The law of large numbers and *a fortiori* the central limit theorem
are ‘well-known’ results, but their applicability relies on properties
of random variables that are not necessarily satisfied in all cases.
We already saw an example where the law of large numbers fails in
Fig. 12.2. Likewise, one needs to be careful when applying
the central limit theorem. Mathematical proofs help to clarify under
what conditions these results hold and why. Perhaps surprisingly, a
way to prove the law of large numbers and the central limit theorem is
through Fourier analysis, via the *characteristic function* introduced
in Section 10.9. We will not go into the
details here.

## 12.4. Exercises#

Suppose a certain species of tree has average height of 20 metres with a standard deviation of 3 metres.

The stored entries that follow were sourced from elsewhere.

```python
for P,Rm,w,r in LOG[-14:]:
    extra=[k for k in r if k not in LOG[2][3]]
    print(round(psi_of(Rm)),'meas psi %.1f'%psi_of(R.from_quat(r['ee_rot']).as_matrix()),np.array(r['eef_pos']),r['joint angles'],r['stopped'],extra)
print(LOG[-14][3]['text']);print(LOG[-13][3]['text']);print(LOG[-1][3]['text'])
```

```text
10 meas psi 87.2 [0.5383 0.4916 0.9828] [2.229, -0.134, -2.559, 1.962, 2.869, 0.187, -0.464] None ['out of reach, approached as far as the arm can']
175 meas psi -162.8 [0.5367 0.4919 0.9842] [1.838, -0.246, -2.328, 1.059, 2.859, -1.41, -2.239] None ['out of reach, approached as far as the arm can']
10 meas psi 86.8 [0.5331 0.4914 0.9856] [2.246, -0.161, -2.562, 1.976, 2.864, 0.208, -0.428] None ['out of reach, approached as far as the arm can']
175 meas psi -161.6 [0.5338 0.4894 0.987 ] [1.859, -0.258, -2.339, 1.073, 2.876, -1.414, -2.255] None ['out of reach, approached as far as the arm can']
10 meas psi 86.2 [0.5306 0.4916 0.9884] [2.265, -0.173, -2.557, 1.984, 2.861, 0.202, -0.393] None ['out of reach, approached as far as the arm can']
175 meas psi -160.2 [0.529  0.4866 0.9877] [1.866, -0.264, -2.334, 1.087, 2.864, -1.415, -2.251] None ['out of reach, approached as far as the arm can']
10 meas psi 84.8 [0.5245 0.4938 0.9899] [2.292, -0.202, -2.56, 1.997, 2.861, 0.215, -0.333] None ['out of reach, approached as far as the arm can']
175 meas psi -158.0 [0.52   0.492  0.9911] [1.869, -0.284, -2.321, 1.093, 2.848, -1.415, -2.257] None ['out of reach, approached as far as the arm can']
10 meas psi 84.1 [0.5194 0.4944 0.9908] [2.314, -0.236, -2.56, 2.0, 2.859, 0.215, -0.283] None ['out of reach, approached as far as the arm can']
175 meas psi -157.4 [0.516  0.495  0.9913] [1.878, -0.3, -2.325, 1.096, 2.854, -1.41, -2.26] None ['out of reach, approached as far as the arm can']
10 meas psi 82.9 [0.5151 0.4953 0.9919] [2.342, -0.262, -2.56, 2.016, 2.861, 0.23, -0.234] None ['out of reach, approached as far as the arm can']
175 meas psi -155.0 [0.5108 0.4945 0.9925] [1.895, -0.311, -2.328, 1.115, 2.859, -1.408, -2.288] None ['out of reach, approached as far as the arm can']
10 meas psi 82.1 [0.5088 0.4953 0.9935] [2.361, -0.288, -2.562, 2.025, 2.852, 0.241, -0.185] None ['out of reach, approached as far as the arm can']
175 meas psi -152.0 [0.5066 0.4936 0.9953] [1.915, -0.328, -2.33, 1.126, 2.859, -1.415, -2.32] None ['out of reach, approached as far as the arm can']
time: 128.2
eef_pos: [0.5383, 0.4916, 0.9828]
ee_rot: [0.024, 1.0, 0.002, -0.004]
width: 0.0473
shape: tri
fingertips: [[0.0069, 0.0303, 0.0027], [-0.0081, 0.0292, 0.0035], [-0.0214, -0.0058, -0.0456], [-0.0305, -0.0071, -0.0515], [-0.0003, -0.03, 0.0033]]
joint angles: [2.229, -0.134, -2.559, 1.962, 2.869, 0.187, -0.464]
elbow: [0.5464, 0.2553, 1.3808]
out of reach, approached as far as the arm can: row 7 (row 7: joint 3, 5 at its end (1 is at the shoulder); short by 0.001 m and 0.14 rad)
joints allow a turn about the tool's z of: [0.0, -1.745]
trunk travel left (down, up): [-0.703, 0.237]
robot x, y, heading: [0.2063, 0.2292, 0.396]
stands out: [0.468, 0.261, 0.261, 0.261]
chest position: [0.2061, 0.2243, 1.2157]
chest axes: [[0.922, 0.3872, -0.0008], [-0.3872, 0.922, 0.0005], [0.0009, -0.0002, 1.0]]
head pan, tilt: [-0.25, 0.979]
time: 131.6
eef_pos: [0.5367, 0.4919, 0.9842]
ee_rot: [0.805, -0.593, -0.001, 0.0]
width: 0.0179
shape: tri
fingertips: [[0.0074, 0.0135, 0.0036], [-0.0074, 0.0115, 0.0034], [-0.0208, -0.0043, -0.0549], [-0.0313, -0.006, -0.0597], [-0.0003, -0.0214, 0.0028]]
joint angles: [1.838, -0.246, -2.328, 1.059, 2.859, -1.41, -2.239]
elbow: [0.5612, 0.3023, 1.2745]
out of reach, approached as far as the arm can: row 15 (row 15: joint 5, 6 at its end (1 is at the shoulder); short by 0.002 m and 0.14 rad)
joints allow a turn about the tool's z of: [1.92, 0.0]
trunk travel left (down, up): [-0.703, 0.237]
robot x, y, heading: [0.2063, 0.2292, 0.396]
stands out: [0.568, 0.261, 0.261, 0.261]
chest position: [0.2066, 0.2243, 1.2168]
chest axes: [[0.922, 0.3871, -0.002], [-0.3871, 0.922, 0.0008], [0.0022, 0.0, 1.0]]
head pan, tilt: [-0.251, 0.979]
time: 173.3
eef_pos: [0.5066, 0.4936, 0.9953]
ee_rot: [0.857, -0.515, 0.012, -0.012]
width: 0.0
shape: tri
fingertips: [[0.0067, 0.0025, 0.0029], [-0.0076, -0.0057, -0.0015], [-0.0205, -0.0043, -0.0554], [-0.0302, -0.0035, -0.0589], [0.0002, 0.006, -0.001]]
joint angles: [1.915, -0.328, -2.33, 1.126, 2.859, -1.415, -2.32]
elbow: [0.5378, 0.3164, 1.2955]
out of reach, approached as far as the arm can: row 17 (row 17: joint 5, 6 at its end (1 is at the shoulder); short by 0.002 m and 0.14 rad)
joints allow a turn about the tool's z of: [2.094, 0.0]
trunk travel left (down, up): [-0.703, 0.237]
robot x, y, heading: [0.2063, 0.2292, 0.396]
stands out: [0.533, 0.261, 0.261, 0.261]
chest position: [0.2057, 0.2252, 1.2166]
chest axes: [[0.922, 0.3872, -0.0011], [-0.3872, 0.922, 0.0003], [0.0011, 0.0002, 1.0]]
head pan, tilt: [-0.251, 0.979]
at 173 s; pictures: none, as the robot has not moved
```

A dendrologist measures 100 of these trees and determines their average height. What will the mean and standard deviation of this average height be?

Suppose \(X\) and \(Y\) are two independent continuous random variables which follow the standard normal distribution \(\mathcal{N}(0,1)\). In whatever programming language you like, compute and plot a histogram of \(n\) samples from \(X+Y\) for \(n = 100,1000,\) and \(10000\). What can you conclude about the random variable \(X+Y\)? Repeat the same exercise, but this time with \(X/Y\). What can you conclude about the random variable \(X/Y\)? Think about the central limit theorem as you explain your reasoning.